Lean is a systematic approach to identify and eliminate non-value-added activities or waste through continuous improvement process. Waste is anything other than the minimum amount of equipments, materials, components, and working time that are essential to the manufacturing process. The practice of “lean manufacturing” originated from Toyota that used names such as “Just-in-Time” manufacturing or “Toyota Production System” (TPS) in the 1950s.The main goal of TPS was to reduce costs and improve productivity by eliminating wastes or non-value activities (Womack et al., 1991).Lean is regarded as “continuous flow” to the assembly line process with a focus on cost reduction, quality improvement, and throughput, which is recognized as the most advanced manufacturing process by both practitioners and academicians.

1.1. Lean Manufacturing

Initial lean efforts were made to reduce wastes within organizations. From the production and inventory perspective, waste can be classified into several types, such as production waste, waste of waiting time, transportation waste, inventory waste, processing waste, and waste from product defects. Various lean tools and techniques were invented, applied, and refined in different areas to help companies operate more effectively and efficiently. In the early manufacturing stage, lean initiatives were focused on specific areas and functions within the firm, such as engineering, production, and quality control. While implementing lean programs and tools in these areas, firms found that close intra-organizational and cross-functional collaborations were necessary and important to the success of lean. As a result, lean efforts were gradually expanded to full organizations in the process of waste reduction and value creation, aiming to become lean enterprises.

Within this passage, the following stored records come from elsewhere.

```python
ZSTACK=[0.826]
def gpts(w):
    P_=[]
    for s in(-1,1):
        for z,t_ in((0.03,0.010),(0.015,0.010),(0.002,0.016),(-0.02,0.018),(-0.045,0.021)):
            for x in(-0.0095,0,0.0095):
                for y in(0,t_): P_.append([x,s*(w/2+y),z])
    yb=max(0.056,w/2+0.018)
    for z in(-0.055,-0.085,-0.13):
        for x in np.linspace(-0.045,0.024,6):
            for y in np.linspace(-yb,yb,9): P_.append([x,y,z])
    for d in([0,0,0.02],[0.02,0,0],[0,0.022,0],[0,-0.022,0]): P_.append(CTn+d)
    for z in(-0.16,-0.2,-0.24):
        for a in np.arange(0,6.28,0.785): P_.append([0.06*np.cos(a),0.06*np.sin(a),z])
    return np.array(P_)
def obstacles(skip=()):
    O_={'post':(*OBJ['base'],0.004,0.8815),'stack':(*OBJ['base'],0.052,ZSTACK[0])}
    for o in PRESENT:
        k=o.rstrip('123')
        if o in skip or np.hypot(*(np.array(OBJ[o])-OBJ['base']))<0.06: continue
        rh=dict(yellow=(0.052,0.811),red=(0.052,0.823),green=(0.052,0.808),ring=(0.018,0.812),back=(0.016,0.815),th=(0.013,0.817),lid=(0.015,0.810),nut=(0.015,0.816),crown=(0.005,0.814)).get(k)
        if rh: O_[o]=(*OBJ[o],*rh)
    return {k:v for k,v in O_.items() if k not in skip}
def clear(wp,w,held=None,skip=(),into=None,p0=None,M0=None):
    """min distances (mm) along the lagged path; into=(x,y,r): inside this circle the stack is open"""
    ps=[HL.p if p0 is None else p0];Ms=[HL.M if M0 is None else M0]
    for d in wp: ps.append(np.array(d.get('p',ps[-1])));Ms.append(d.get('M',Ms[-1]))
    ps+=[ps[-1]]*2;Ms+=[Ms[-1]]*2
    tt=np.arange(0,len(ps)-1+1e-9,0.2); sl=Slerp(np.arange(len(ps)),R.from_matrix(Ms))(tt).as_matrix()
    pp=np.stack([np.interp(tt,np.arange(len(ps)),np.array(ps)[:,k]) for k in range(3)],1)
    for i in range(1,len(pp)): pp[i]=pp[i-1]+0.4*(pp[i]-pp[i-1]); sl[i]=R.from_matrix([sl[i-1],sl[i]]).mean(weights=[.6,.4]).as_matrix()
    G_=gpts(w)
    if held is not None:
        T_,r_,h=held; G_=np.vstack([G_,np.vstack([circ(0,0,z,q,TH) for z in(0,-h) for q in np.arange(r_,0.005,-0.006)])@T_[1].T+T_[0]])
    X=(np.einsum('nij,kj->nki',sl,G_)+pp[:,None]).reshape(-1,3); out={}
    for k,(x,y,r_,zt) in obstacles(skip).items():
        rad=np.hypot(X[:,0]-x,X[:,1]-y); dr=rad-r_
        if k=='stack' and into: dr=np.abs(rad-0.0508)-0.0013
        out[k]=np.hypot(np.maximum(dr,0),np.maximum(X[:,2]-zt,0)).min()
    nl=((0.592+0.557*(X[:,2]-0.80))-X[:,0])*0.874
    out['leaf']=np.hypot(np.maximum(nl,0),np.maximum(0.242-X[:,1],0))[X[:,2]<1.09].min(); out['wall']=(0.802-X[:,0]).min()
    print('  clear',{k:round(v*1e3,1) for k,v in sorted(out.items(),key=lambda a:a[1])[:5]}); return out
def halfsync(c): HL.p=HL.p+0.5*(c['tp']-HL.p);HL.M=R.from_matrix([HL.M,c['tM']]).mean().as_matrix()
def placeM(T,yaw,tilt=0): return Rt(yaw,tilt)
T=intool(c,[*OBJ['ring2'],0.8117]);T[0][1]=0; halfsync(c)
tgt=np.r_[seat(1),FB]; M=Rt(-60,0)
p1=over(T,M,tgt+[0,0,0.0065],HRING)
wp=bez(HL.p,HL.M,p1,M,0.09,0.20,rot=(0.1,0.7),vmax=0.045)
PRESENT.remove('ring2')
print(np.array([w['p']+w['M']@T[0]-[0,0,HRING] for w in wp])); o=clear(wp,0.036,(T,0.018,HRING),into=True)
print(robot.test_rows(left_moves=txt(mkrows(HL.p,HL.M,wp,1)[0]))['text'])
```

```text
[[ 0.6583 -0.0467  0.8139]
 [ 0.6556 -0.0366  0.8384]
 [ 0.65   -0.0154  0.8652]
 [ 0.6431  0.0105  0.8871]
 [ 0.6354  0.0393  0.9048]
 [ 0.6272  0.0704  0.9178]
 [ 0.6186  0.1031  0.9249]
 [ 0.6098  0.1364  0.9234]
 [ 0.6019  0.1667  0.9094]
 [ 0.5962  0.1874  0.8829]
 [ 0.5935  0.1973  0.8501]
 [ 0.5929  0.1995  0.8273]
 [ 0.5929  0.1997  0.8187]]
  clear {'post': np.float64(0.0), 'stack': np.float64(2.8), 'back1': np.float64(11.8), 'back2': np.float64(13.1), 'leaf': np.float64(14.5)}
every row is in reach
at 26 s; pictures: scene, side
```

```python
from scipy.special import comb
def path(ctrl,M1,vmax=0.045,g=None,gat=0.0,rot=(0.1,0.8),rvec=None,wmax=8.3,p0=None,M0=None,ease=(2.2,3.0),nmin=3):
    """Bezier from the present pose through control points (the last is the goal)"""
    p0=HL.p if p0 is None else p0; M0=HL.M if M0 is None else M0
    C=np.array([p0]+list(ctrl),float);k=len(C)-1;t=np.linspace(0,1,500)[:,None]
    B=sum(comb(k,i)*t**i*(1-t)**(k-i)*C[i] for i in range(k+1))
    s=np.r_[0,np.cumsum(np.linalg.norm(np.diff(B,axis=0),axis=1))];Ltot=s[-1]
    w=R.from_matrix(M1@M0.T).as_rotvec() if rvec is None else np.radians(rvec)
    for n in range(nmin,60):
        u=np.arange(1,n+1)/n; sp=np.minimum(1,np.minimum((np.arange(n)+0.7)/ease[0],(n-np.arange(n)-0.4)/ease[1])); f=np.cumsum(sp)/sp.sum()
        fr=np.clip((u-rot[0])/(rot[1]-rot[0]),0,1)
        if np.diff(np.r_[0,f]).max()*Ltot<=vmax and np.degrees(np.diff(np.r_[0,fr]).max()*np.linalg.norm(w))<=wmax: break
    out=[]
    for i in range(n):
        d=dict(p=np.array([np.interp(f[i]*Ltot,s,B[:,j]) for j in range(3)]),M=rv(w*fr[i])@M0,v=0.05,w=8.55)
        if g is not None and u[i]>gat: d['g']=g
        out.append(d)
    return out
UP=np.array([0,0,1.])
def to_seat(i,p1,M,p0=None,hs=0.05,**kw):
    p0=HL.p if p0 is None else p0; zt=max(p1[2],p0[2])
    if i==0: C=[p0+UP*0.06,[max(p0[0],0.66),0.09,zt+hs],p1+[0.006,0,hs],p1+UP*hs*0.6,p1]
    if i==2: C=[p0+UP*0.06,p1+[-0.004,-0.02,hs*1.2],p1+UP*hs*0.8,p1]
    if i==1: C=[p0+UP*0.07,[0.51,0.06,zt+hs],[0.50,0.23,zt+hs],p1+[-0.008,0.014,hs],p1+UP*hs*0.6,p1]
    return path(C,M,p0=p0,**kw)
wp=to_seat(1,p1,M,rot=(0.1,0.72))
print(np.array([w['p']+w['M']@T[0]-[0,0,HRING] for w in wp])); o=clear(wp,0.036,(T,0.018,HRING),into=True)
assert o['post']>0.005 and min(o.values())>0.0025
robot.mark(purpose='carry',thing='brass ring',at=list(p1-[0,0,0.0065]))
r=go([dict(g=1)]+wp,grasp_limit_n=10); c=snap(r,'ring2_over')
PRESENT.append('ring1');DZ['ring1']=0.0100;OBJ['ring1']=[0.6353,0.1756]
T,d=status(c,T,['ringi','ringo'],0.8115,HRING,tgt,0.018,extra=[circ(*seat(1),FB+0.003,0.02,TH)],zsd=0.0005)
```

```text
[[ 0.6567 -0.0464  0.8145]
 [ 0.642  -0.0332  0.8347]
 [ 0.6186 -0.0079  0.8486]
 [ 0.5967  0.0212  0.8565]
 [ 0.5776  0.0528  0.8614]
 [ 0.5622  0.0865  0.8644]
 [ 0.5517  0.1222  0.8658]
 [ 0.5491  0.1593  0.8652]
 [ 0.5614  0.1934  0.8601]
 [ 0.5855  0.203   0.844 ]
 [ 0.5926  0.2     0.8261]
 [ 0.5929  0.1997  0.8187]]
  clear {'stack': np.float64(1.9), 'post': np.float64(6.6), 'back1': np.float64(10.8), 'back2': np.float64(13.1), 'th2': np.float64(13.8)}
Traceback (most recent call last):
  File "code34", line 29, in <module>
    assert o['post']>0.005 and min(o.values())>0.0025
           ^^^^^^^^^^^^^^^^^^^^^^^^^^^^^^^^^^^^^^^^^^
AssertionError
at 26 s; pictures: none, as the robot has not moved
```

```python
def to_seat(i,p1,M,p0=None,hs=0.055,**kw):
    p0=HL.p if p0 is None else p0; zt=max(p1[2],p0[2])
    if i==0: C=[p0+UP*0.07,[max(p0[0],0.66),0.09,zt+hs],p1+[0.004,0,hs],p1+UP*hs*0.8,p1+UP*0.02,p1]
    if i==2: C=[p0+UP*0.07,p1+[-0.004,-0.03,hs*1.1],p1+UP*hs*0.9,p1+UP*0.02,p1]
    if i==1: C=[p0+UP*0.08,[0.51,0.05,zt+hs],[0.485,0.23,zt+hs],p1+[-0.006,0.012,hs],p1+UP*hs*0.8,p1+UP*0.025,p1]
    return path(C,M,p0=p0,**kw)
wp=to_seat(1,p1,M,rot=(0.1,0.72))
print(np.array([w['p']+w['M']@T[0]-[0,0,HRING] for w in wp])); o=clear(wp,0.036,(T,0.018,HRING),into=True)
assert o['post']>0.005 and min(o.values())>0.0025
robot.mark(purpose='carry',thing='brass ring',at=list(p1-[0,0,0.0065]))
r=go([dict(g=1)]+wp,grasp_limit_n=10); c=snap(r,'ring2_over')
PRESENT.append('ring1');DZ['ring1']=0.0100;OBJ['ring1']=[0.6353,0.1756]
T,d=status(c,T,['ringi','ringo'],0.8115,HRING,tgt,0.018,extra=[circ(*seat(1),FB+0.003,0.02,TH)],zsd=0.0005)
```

The desire for cheaper materials and labor sources motivates many companies to engage in more international procurement and outsourcing activities to reduce costs. Large companies have either established production facilities, or completely outsourced manufacturing to low cost countries and regions. Inevitably, such practices involve more international suppliers in the extended supply chain, with both benefits and potential risks. Firms are not only required to monitor their internal operations, but their partners’ as well so as to achieve lean in the entire process. In fact, as lean evolves from lean manufacturing to lean enterprise, and eventually to lean supply chain, many organizations have become to realize that optimizing a part of the process is different from optimizing the whole. If real changes were to take place, they had to include their business partners in the existing firm-based lean efforts. Companies must extend their boundaries to their suppliers and customers to reach the global optimum.